The Bittersweet Symphony of Our Media Hungry World
When I woke up this morning and
went about my usual morning routine, I left for work feeling unlike myself. I
realized how much media and technology has consumed the unscheduled moments in
my life. We have arrived in an era where we feel like we need to obtain
information, any kind of information, when our minds aren’t being occupied by work,
socializing or sleeping. I woke up and
immediately checked social media, hoping that it would offer me something new,
but it didn’t. Instagram, Facebook, Twitter, three media mediums that changed
the way we communicate 10 years ago. Thirty years ago it was Email, a
revolutionary way to keep in touch with someone without picking up a landline
to call him or her or sending snail mail. Now everything is digitized, posted
on a public forum and distributed to us. The world is at our fingertips and it
feels bittersweet.
I rode to work and read the news
on my tablet this morning. Notice that I said “news” not “newspaper”. What is a
newspaper anymore? You can’t call something that gives you the news on an
electronic imitation of a newspaper, a newspaper. It is not even made out of
paper. We must accept that the print age of Marshall McLuhan’s media epochs has
been overcome by the electronic age. Ten
years ago, in the midst of the tablet fad, I stuck my nose up at the tablet,
thinking that reading the physical newspaper or book was far superior. Little
did I know that that wouldn’t be possible, that it would become extinct.

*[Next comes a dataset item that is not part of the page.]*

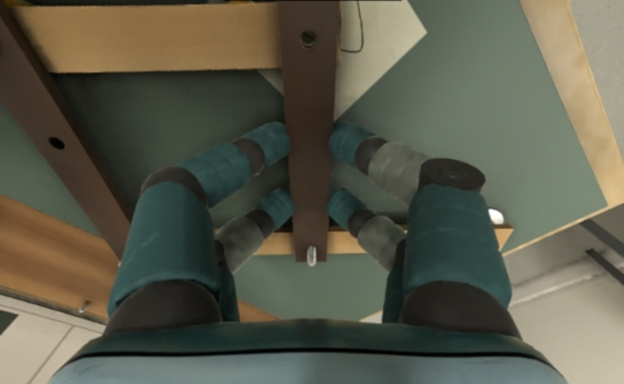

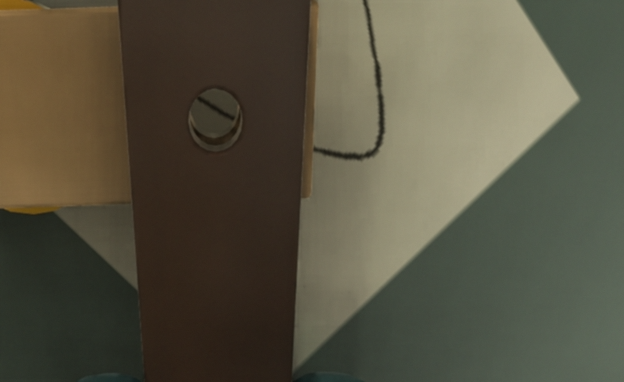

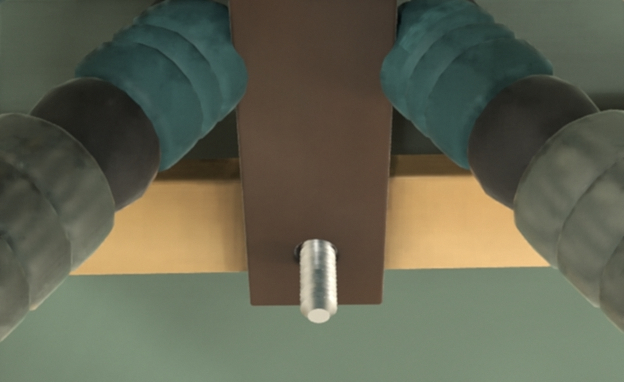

Despite my pessimistic views on
the population’s constant need for social media and technology in order to
scratch an unconscious itch, the evolving media has accomplished more than we
could have ever imagined. The rhetoric is indispensable commodity in
communication. We can obtain information at the click of a button, information
that we wouldn’t reach us until hours after it’s occurrence forty years ago.
Brands like The New York Times (yes, the NY Times), CNN and NBC have progressed
with the changing demands and have made communication more efficient than ever.